BUFFALO, NY —Buffalo resident Roger Puchalski, publisher of the English-language weekly Am-Pol Eagle, says it’s important for the city to remember its Polish roots. Even as growing enclaves of Latino, Asian and other immigrants settle into once thriving Polish neighborhoods.

 

Like their European antecedents, these new communities are breathing life into this rust belt city and ethnic media are chronicling the change.

 

“The [Polish] community used to be centered on the east side of the city," said Puchalski, “in what is known as the Black Rock neighborhood.” But by the 1980s Polish families had mostly moved out to the surrounding suburbs, replaced first by African American, and then Hispanic and Asian residents. “Black Rock now has more Latinos and Burmese [refugees] than it does Polish people,” noted Puchalski.

 

He’s not the only one to have noticed the change.

 

Maria Rivera hosts a new Spanish language public affairs show. She first settled along Buffalo’s Niagara Street in the 1980s, after arriving from Puerto Rico. At the time, she says, almost all her neighbors were fellow Boricuas, or native Puerto Ricans. “Our neighborhood was named Avenida San Juan, in honor of the capital city of Puerto Rico.”

 

 But by then the neighborhood was already beginning to show signs of the decline then spreading across the country’s rust belt. “There were almost no businesses,” recalled Rivera, 47. “There were barely a handful of high-rise apartments.”

 

The economic malaise Rivera describes has persisted in one form or another for over half a century. Located at the western end of the Eerie Canal, in the 19th century, Buffalo served as a major terminus for pioneers heading west. Its location also drew in the steel and agricultural industries, which in turn attracted immigrants from Poland, Ireland and other parts of Europe.

 

Once known as the “City of Light,” thanks to the hydroelectric power generated by nearby Niagara Falls, Buffalo’s fortunes turned with the opening of the St.

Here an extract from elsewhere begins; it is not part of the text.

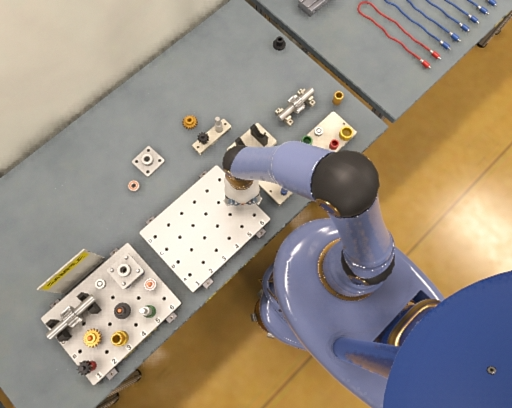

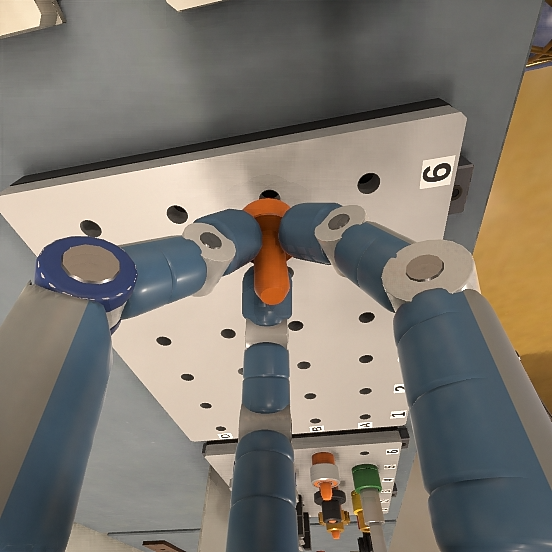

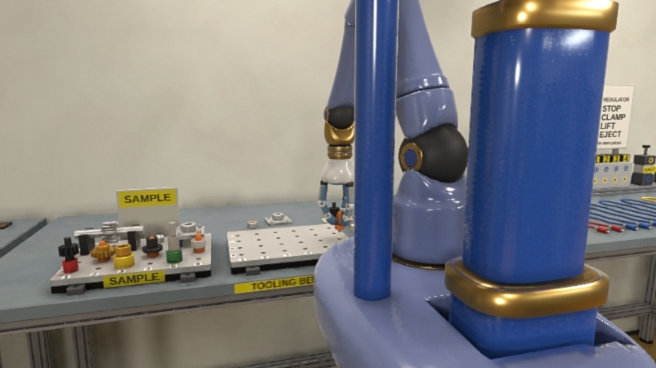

Lawrence Seaway in 1957. Many of its white residents soon began to leave, and by 1967 race riots rocked much of the city.

 

Today the unemployment rate lingers at just above 10 percent, while census data from 2011 ranked the city fifth poorest among those with populations of more than 250,000. Rates of crime and childhood poverty are also high.

 

The issues are front and center in Buffalo’s mayoral campaign, with incumbent Mayor Byron W. Brown, who is African American, in a tight three-way race against challengers Bernard Tolbert, who is also black, and Republican Sergio R. Rodriguez, who was born in the Dominican Republic. Safety and economic growth figure prominently in all three campaigns.

 

But Rivera and others in the community are already beginning to see things turn around, thanks in large part to the influx of new immigrants. Many come as refugees from countries as far apart as Bhutan, Burma and Iraq, as well as Somalia, Eritrea, Liberia and Cuba. According to the Buffalo-based Journey’s End Refugee Services, there were some 1,600 refugees resettled in Buffalo last year, with another 2,000 expected this year.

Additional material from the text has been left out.